Biogen has withdrawn its Marketing Authorization Application (MAA) for European approval of Aduhelm after regulators hinted data was not strong enough to support potential approval.
John Tlumacki/The Boston Globe via Getty
Aduhelm woes continue for Biogen. The company has withdrawn its Marketing Authorization Application (MAA) for European approval after regulators hinted the Alzheimer’s drug did not have sufficient enough data to support potential approval.
This morning, the Boston-based company disclosed the result of a meeting with the European Medicines Agency’s Committee for Medicinal Products for Human Use (CHMP). In that meeting, CHMP told Biogen that the data the company provided in support of potential approval was not strong enough to receive a positive opinion for Aduhelm (aducanumab). Biogen’s MAA had been under review after the company appealed to CHMP to re-examine the data it previously rejected last year.
In December, CHMP voted against authorization of the controversial Alzheimer’s drug. The committee, which is similar to an advisory committee at the U.S. Food and Drug Administration, raised concern over the efficacy of Aduhelm in early, mild Alzheimer’s patients.
Priya Singhal, head of global safety & regulatory sciences and interim head of research & development at Biogen, expressed thanks to those who supported the call for the CHMP’s re-examination of the Aduhelm data.

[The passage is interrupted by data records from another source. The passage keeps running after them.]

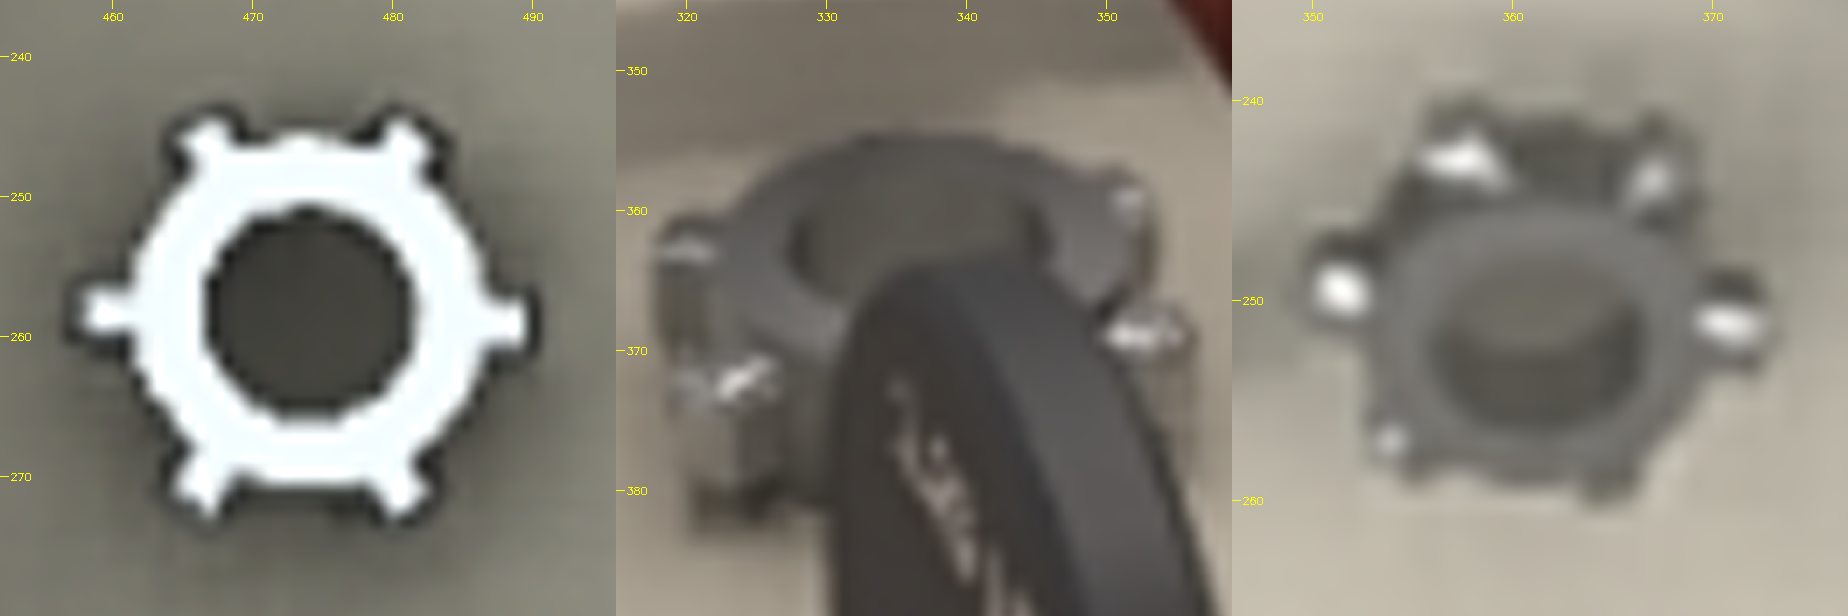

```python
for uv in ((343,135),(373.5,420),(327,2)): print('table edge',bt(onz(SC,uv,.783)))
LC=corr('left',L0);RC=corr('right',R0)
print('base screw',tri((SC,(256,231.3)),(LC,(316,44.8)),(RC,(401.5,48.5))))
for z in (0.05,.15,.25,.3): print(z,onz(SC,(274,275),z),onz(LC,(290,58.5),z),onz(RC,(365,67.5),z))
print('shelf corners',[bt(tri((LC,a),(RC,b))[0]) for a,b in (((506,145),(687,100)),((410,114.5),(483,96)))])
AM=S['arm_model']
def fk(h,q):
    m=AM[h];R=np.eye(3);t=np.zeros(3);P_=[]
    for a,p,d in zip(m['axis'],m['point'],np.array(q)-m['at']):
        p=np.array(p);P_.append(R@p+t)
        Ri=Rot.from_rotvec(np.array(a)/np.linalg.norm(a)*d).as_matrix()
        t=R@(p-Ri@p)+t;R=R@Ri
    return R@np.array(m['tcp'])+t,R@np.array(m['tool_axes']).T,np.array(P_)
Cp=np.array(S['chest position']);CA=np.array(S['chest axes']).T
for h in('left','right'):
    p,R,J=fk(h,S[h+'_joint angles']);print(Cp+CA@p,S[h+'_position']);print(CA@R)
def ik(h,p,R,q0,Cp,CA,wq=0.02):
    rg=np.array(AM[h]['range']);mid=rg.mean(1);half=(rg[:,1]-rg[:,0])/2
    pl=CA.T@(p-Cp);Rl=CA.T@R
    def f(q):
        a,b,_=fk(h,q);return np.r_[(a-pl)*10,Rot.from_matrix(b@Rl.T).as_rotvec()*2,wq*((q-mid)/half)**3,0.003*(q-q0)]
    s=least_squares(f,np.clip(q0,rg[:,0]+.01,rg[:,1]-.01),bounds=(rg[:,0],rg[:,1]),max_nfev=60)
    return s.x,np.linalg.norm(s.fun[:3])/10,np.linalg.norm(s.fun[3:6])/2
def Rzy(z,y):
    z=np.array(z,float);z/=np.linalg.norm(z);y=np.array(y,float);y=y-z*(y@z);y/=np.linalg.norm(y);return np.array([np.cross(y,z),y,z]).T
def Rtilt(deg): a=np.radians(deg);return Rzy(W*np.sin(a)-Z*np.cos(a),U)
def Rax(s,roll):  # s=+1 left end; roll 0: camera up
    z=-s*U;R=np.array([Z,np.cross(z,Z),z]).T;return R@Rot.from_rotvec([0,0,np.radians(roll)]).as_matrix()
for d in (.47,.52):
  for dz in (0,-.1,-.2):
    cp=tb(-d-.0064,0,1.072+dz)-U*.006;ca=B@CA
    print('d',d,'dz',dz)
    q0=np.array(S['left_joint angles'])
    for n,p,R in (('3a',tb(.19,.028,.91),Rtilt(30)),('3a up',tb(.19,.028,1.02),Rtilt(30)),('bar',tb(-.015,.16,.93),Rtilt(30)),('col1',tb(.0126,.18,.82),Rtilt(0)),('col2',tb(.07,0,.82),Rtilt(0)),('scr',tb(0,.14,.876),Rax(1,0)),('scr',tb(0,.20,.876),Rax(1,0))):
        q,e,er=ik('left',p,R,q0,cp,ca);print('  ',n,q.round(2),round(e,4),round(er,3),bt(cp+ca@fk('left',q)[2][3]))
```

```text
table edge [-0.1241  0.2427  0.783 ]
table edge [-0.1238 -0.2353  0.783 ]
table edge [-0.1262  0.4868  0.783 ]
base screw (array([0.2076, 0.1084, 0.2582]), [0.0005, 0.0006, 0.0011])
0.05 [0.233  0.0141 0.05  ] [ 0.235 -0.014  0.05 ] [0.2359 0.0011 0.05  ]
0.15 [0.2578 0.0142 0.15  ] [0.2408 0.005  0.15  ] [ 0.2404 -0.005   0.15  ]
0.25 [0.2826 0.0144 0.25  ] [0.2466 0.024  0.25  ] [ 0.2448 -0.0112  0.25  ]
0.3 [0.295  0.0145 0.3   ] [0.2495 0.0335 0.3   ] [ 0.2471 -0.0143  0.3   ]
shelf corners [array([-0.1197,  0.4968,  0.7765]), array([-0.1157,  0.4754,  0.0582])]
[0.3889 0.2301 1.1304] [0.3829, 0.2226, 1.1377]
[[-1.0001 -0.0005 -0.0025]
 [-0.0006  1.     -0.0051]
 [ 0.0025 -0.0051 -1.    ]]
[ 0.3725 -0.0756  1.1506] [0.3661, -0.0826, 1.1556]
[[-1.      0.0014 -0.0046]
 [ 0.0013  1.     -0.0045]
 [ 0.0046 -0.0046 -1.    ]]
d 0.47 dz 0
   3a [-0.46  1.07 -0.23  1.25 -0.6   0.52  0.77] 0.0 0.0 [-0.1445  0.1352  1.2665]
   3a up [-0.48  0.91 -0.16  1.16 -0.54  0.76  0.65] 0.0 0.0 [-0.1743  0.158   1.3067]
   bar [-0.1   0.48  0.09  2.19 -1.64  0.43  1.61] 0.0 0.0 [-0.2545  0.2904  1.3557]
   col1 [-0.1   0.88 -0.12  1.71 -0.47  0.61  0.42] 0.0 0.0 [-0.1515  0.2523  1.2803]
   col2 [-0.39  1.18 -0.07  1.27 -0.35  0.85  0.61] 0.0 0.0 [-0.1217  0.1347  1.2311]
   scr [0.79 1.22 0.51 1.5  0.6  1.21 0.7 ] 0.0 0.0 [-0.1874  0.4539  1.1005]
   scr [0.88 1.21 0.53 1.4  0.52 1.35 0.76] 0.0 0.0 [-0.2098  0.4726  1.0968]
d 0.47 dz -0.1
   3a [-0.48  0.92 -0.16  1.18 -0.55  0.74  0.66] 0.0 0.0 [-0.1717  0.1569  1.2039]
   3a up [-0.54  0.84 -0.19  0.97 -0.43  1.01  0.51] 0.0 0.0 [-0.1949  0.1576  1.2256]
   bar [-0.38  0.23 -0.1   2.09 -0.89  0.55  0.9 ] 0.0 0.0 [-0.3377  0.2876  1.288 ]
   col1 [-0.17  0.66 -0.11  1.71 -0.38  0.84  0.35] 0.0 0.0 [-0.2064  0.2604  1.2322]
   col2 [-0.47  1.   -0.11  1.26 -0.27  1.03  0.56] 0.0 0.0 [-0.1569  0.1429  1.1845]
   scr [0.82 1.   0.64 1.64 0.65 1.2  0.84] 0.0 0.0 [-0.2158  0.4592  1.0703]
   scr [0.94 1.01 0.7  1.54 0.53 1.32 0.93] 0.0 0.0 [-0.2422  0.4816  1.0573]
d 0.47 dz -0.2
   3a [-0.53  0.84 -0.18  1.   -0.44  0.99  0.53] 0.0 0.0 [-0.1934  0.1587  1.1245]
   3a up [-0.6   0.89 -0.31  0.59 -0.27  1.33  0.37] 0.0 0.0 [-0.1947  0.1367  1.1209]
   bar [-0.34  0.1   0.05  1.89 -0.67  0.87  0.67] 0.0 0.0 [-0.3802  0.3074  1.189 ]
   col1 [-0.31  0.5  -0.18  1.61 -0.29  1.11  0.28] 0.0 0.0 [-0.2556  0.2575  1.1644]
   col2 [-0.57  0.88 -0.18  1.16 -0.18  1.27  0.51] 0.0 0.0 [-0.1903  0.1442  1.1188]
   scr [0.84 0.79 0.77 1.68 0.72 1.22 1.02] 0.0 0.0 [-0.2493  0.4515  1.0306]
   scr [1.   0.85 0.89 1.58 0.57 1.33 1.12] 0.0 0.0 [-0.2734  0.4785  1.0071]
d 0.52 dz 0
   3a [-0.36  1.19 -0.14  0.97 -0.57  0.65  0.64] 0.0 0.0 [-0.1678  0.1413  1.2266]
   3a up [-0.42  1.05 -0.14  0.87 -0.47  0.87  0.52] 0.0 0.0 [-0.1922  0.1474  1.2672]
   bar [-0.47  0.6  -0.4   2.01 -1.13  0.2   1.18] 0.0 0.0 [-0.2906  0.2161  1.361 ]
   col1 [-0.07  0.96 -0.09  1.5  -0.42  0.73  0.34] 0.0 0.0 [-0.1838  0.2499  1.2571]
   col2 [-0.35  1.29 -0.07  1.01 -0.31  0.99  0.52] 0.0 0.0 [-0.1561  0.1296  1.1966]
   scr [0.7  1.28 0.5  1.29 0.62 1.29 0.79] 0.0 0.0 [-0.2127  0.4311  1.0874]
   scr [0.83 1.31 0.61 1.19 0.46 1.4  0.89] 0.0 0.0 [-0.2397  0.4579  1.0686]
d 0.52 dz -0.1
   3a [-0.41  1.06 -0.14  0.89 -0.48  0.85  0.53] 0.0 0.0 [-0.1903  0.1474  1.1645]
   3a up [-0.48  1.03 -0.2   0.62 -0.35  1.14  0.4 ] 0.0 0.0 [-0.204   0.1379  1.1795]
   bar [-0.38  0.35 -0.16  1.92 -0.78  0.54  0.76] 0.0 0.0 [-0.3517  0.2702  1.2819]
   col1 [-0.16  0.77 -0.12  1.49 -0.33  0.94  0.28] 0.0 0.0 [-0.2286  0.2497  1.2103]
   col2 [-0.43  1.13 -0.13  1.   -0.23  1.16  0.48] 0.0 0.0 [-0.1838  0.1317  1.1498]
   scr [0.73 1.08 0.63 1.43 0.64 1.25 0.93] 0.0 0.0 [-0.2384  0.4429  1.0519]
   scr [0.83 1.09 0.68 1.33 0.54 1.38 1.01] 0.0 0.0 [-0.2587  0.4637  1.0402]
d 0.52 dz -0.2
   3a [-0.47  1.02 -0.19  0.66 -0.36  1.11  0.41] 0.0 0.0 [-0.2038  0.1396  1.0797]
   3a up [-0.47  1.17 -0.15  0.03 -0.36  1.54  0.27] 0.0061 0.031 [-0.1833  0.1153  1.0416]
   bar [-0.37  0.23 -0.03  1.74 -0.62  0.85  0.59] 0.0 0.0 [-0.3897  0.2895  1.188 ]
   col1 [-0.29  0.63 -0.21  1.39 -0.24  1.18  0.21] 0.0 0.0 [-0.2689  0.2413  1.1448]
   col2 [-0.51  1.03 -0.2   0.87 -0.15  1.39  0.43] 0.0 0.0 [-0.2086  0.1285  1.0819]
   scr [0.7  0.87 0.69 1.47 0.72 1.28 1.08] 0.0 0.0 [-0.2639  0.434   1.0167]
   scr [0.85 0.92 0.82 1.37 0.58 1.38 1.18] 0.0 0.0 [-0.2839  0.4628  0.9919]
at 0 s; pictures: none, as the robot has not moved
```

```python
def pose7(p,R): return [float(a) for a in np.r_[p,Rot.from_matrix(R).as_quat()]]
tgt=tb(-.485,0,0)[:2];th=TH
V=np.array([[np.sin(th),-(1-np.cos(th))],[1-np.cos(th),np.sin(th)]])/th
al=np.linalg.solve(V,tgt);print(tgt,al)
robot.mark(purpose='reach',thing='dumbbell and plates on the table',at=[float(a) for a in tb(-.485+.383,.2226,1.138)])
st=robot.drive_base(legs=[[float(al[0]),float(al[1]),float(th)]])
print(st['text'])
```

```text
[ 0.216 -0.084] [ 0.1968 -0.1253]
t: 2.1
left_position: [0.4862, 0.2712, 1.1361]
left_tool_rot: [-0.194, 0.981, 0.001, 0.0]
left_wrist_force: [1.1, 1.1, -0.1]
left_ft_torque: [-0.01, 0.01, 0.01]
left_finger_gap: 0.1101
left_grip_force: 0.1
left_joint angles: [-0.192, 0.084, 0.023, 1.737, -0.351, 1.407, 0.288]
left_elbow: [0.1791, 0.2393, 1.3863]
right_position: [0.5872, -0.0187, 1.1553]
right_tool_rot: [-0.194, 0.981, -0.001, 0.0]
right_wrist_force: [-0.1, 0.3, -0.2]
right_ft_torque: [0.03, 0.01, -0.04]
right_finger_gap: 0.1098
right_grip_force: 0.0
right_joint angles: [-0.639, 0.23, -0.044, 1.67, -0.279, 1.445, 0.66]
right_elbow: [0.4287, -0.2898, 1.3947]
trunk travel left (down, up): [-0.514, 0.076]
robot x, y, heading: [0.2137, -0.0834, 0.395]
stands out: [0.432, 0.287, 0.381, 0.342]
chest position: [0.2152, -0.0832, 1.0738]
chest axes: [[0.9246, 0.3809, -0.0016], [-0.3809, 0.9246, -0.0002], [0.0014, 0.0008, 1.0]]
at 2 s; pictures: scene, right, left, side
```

“We stand by the safety and efficacy of aducanumab, and we look forward to upcoming data readouts to continue to provide important information on the science of this new class of compound,” Singhal said in a statement.
The CHMP opinion is similar to the opinion reached by the FDA advisory committee that reviewed Aduhelm prior to the controversial June 2021 approval of the drug. Aduhelm was the first Alzheimer’s drug approved in the United States in 18 years. It was greenlit under the FDA’s accelerated approval program.
Since that approval in the U.S., Biogen has been beset by multiple problems, including a failure to gain commercial ground, as well as safety concerns. Biogen has also been hit with reports of the deaths of patients who took Aduhelm. At least four elderly adults prescribed Aduhelm died after taking the medication. That data is according to the FDA’s Adverse Events Reporting System (FAERS). The elderly patients had other complications beyond Alzheimer’s that could have been the cause of death, which is important to note. However, during clinical development of the Alzheimer’s drug, researchers observed cases of amyloid-related imaging abnormalities (ARIA-E), also known as cerebral edema, in some patients. The drug’s warning label points to possibilities of ARIA-E.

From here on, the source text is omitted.